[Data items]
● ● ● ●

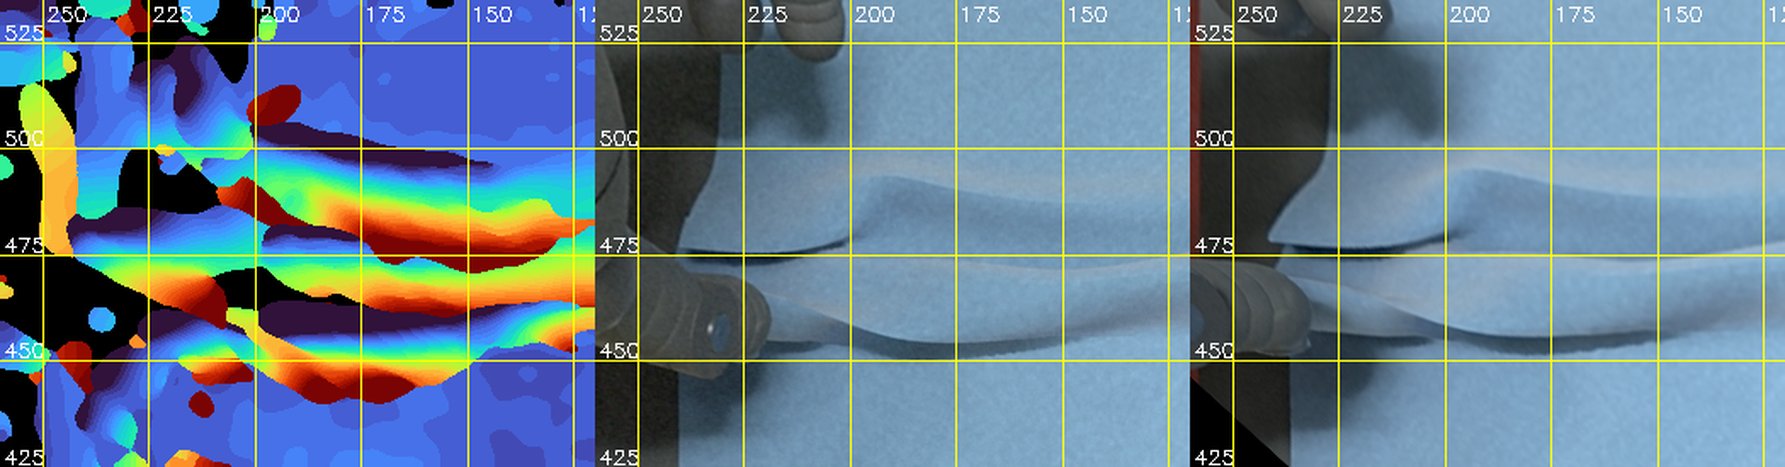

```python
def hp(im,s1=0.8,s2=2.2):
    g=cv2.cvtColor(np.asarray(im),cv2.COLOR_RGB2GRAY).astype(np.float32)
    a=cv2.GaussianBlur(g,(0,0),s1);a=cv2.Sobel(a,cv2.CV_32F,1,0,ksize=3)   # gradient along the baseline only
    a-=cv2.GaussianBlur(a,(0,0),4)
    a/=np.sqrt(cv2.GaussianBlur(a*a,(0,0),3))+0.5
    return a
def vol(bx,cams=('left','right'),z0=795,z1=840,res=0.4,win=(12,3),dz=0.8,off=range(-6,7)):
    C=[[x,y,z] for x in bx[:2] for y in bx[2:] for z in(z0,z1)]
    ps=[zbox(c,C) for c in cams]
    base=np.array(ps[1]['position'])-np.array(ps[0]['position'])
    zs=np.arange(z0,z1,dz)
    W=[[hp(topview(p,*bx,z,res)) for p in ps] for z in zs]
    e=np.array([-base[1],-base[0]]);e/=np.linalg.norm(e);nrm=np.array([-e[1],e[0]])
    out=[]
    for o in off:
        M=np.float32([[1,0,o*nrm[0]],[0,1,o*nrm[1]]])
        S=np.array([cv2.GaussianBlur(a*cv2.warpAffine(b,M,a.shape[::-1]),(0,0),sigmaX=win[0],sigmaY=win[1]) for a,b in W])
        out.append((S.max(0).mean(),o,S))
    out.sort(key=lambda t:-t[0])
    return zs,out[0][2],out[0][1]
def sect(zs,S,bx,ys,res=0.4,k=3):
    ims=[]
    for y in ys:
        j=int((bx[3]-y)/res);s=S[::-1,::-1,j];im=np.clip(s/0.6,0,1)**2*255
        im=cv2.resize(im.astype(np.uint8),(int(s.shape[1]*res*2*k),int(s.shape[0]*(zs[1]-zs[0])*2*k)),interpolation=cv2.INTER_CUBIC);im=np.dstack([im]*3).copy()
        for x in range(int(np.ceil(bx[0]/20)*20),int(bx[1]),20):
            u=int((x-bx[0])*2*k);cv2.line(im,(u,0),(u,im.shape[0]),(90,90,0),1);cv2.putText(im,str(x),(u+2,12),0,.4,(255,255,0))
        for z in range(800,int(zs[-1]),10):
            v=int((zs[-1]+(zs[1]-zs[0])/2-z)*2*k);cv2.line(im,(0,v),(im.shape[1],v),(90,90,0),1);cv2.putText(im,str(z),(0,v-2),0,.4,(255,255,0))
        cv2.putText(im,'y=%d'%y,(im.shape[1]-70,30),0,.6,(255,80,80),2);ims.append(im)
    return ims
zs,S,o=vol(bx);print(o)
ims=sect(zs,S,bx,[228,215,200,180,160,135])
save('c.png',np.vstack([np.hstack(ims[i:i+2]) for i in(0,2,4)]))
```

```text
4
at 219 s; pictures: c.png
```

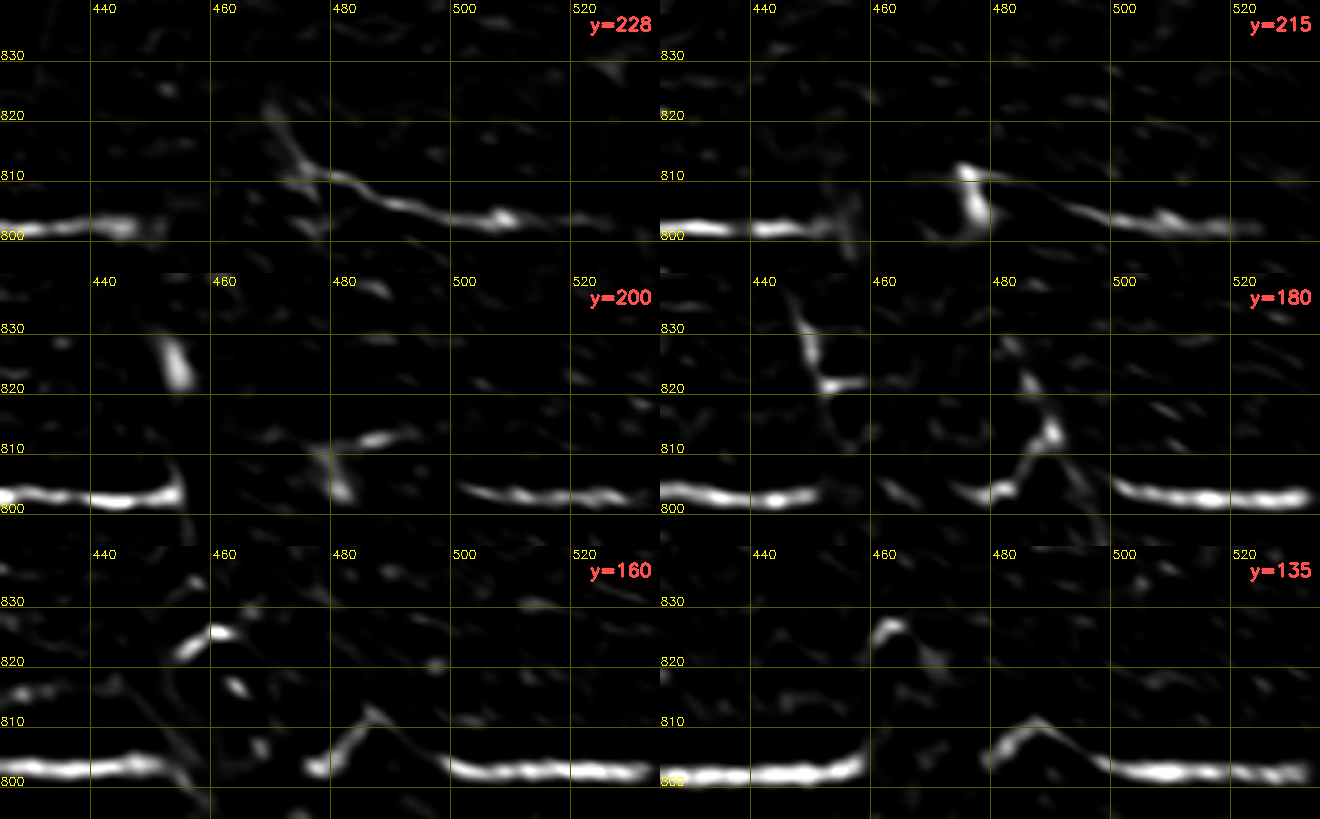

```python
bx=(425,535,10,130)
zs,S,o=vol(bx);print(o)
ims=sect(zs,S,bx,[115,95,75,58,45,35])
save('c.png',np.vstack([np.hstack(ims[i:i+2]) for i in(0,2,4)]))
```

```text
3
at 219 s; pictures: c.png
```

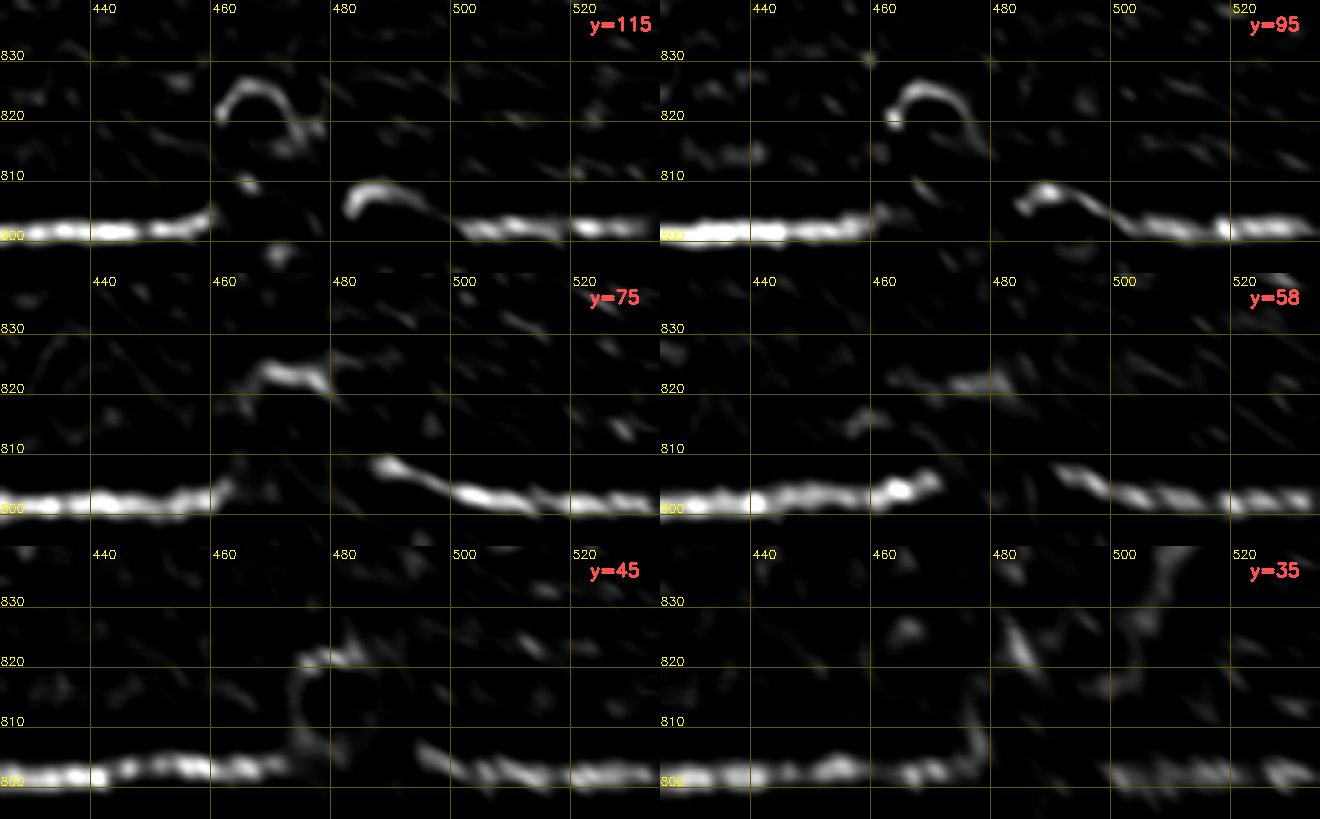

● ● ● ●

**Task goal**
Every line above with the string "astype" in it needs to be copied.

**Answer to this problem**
    g=cv2.cvtColor(np.asarray(im),cv2.COLOR_RGB2GRAY).astype(np.float32)
        im=cv2.resize(im.astype(np.uint8),(int(s.shape[1]*res*2*k),int(s.shape[0]*(zs[1]-zs[0])*2*k)),interpolation=cv2.INTER_CUBIC);im=np.dstack([im]*3).copy()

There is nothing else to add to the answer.